8 California sweetpotatoes, washed & scrubbed

1 cup quinoa (I used 1/2 cup white & 1/2 cup red)

1 cup shredded rotisserie chicken

1 (15 oz) can low-sodium black beans, rinsed & drained

1 cup frozen corn, thawed

1 (10 oz) can Rotel (diced tomatoes w/ lime juice & cilantro)

1 tsp cumin

1/2 tsp salt & pepper

1 Tbs fresh lime juice

1 cup Mexican blend cheese

Cilantro for topping

Serves: 6-8
Prep time: 20 min.
Cook time: 45 min.

Directions:

  • Preheat oven to 400ºF. Pierce sweetpotatoes with fork and wrap individually in foil.

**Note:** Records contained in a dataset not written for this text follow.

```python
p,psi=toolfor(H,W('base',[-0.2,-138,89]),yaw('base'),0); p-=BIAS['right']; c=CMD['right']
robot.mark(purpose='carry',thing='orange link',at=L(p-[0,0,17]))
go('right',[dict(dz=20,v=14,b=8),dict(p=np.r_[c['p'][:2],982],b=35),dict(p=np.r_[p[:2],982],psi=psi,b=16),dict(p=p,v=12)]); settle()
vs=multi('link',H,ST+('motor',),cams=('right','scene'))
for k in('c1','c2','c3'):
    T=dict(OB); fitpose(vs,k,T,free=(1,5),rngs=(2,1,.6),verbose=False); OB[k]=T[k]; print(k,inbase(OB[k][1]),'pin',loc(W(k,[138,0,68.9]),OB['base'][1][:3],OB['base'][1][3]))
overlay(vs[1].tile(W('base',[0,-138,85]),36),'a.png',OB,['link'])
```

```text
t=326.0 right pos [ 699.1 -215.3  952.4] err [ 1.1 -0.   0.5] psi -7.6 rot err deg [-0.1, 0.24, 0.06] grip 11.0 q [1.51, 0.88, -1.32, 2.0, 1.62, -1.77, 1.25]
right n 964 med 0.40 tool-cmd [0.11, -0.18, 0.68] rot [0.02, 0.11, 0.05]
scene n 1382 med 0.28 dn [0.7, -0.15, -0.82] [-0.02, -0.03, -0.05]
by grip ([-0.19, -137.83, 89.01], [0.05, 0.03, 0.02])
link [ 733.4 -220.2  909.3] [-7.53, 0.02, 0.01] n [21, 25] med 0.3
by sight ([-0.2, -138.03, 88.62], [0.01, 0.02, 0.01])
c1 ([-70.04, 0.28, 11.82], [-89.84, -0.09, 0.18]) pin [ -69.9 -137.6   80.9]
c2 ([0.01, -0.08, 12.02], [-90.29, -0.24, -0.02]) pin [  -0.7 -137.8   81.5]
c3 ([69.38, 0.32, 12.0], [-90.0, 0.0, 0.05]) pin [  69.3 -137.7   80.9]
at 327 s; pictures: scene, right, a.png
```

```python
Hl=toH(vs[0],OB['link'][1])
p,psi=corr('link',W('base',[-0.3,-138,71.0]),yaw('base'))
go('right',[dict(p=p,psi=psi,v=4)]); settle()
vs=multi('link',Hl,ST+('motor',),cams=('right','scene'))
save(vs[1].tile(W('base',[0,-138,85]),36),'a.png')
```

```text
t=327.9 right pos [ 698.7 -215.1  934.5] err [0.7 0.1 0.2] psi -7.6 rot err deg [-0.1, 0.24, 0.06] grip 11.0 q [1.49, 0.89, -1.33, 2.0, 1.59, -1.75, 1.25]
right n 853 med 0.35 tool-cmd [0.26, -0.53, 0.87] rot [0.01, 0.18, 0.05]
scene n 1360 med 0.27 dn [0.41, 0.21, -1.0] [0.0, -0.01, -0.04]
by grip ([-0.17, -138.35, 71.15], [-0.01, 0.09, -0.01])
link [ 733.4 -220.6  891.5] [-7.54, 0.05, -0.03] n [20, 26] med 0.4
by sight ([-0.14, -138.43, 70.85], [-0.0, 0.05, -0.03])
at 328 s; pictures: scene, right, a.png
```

Bake for 45-50 min, or until fork tender.
  • In the meanwhile, cook quinoa. Once cooked, add to large mixing bowl along with rest of ingredients, except for cheese and cilantro.
  • Once potatoes are done, take them out of the oven and wait until they cool slightly, about 5 minutes. (leave the oven on). Slice in half lengthwise and stuff with generous amount of quinoa filling. Top with cheese and place back in the oven and bake until cheese melts, about 5 minutes.\
  • Top with cilantro and more lime juice, if you'd like, and dig in!